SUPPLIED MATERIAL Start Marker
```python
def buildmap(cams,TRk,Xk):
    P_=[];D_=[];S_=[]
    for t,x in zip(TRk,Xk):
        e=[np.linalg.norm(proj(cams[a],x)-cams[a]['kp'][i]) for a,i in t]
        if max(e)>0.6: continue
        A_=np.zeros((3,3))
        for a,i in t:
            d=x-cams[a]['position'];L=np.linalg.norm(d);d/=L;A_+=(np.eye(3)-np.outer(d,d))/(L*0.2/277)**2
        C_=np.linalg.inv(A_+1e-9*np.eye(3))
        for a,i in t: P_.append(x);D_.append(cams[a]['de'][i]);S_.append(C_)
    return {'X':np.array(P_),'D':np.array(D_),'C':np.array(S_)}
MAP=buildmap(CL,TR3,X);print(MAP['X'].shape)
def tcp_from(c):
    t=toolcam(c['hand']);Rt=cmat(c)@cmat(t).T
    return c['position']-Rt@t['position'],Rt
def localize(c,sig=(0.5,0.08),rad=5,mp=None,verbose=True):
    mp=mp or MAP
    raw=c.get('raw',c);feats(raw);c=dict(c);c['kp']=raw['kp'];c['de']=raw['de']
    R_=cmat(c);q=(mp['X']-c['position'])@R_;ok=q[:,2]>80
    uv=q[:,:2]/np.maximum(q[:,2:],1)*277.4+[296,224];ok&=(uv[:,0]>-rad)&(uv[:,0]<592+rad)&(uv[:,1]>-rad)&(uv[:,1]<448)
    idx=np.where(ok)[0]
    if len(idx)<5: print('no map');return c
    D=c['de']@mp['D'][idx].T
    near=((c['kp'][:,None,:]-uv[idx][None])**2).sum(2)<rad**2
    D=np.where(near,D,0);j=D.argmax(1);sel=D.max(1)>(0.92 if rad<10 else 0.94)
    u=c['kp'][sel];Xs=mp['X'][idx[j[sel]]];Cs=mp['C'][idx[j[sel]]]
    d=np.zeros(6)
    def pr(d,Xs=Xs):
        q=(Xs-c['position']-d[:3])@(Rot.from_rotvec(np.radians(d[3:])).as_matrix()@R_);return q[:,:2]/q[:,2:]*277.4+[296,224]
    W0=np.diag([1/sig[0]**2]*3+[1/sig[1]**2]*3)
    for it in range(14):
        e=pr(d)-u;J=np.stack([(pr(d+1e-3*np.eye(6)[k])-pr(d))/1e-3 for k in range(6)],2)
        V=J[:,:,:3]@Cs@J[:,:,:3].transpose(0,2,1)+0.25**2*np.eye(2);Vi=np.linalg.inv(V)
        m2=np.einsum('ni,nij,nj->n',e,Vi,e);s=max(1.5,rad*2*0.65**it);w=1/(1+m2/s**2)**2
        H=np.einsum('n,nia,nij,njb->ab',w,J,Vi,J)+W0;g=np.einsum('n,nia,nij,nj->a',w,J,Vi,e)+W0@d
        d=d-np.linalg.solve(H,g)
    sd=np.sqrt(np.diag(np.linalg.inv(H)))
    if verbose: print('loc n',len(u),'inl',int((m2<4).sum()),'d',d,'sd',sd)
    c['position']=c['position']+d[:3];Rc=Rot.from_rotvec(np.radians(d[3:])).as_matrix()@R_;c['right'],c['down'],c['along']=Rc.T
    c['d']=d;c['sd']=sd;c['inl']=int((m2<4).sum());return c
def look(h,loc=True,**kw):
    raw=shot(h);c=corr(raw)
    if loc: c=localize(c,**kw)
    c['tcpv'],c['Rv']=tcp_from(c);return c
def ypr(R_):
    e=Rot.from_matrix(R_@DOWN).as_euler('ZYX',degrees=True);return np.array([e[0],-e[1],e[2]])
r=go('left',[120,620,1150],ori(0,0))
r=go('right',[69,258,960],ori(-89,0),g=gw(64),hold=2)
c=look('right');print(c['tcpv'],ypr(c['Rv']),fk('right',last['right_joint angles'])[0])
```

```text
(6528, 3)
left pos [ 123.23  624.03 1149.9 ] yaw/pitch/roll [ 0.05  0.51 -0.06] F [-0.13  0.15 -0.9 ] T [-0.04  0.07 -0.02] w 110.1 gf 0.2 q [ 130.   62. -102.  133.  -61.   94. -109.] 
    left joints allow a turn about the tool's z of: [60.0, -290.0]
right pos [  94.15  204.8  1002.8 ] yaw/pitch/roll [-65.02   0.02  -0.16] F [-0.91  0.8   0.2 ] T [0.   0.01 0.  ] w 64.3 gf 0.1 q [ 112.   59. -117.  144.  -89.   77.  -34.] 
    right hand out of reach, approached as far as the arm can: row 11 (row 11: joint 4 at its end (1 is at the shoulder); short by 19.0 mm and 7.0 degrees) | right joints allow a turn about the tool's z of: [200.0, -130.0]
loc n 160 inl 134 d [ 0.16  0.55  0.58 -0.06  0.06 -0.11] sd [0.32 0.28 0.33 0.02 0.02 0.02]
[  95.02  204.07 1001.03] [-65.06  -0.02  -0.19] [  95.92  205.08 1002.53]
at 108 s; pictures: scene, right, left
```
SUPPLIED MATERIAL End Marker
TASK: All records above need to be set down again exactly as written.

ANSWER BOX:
```python
def buildmap(cams,TRk,Xk):
    P_=[];D_=[];S_=[]
    for t,x in zip(TRk,Xk):
        e=[np.linalg.norm(proj(cams[a],x)-cams[a]['kp'][i]) for a,i in t]
        if max(e)>0.6: continue
        A_=np.zeros((3,3))
        for a,i in t:
            d=x-cams[a]['position'];L=np.linalg.norm(d);d/=L;A_+=(np.eye(3)-np.outer(d,d))/(L*0.2/277)**2
        C_=np.linalg.inv(A_+1e-9*np.eye(3))
        for a,i in t: P_.append(x);D_.append(cams[a]['de'][i]);S_.append(C_)
    return {'X':np.array(P_),'D':np.array(D_),'C':np.array(S_)}
MAP=buildmap(CL,TR3,X);print(MAP['X'].shape)
def tcp_from(c):
    t=toolcam(c['hand']);Rt=cmat(c)@cmat(t).T
    return c['position']-Rt@t['position'],Rt
def localize(c,sig=(0.5,0.08),rad=5,mp=None,verbose=True):
    mp=mp or MAP
    raw=c.get('raw',c);feats(raw);c=dict(c);c['kp']=raw['kp'];c['de']=raw['de']
    R_=cmat(c);q=(mp['X']-c['position'])@R_;ok=q[:,2]>80
    uv=q[:,:2]/np.maximum(q[:,2:],1)*277.4+[296,224];ok&=(uv[:,0]>-rad)&(uv[:,0]<592+rad)&(uv[:,1]>-rad)&(uv[:,1]<448)
    idx=np.where(ok)[0]
    if len(idx)<5: print('no map');return c
    D=c['de']@mp['D'][idx].T
    near=((c['kp'][:,None,:]-uv[idx][None])**2).sum(2)<rad**2
    D=np.where(near,D,0);j=D.argmax(1);sel=D.max(1)>(0.92 if rad<10 else 0.94)
    u=c['kp'][sel];Xs=mp['X'][idx[j[sel]]];Cs=mp['C'][idx[j[sel]]]
    d=np.zeros(6)
    def pr(d,Xs=Xs):
        q=(Xs-c['position']-d[:3])@(Rot.from_rotvec(np.radians(d[3:])).as_matrix()@R_);return q[:,:2]/q[:,2:]*277.4+[296,224]
    W0=np.diag([1/sig[0]**2]*3+[1/sig[1]**2]*3)
    for it in range(14):
        e=pr(d)-u;J=np.stack([(pr(d+1e-3*np.eye(6)[k])-pr(d))/1e-3 for k in range(6)],2)
        V=J[:,:,:3]@Cs@J[:,:,:3].transpose(0,2,1)+0.25**2*np.eye(2);Vi=np.linalg.inv(V)
        m2=np.einsum('ni,nij,nj->n',e,Vi,e);s=max(1.5,rad*2*0.65**it);w=1/(1+m2/s**2)**2
        H=np.einsum('n,nia,nij,njb->ab',w,J,Vi,J)+W0;g=np.einsum('n,nia,nij,nj->a',w,J,Vi,e)+W0@d
        d=d-np.linalg.solve(H,g)
    sd=np.sqrt(np.diag(np.linalg.inv(H)))
    if verbose: print('loc n',len(u),'inl',int((m2<4).sum()),'d',d,'sd',sd)
    c['position']=c['position']+d[:3];Rc=Rot.from_rotvec(np.radians(d[3:])).as_matrix()@R_;c['right'],c['down'],c['along']=Rc.T
    c['d']=d;c['sd']=sd;c['inl']=int((m2<4).sum());return c
def look(h,loc=True,**kw):
    raw=shot(h);c=corr(raw)
    if loc: c=localize(c,**kw)
    c['tcpv'],c['Rv']=tcp_from(c);return c
def ypr(R_):
    e=Rot.from_matrix(R_@DOWN).as_euler('ZYX',degrees=True);return np.array([e[0],-e[1],e[2]])
r=go('left',[120,620,1150],ori(0,0))
r=go('right',[69,258,960],ori(-89,0),g=gw(64),hold=2)
c=look('right');print(c['tcpv'],ypr(c['Rv']),fk('right',last['right_joint angles'])[0])
```

```text
(6528, 3)
left pos [ 123.23  624.03 1149.9 ] yaw/pitch/roll [ 0.05  0.51 -0.06] F [-0.13  0.15 -0.9 ] T [-0.04  0.07 -0.02] w 110.1 gf 0.2 q [ 130.   62. -102.  133.  -61.   94. -109.] 
    left joints allow a turn about the tool's z of: [60.0, -290.0]
right pos [  94.15  204.8  1002.8 ] yaw/pitch/roll [-65.02   0.02  -0.16] F [-0.91  0.8   0.2 ] T [0.   0.01 0.  ] w 64.3 gf 0.1 q [ 112.   59. -117.  144.  -89.   77.  -34.] 
    right hand out of reach, approached as far as the arm can: row 11 (row 11: joint 4 at its end (1 is at the shoulder); short by 19.0 mm and 7.0 degrees) | right joints allow a turn about the tool's z of: [200.0, -130.0]
loc n 160 inl 134 d [ 0.16  0.55  0.58 -0.06  0.06 -0.11] sd [0.32 0.28 0.33 0.02 0.02 0.02]
[  95.02  204.07 1001.03] [-65.06  -0.02  -0.19] [  95.92  205.08 1002.53]
at 108 s; pictures: scene, right, left
```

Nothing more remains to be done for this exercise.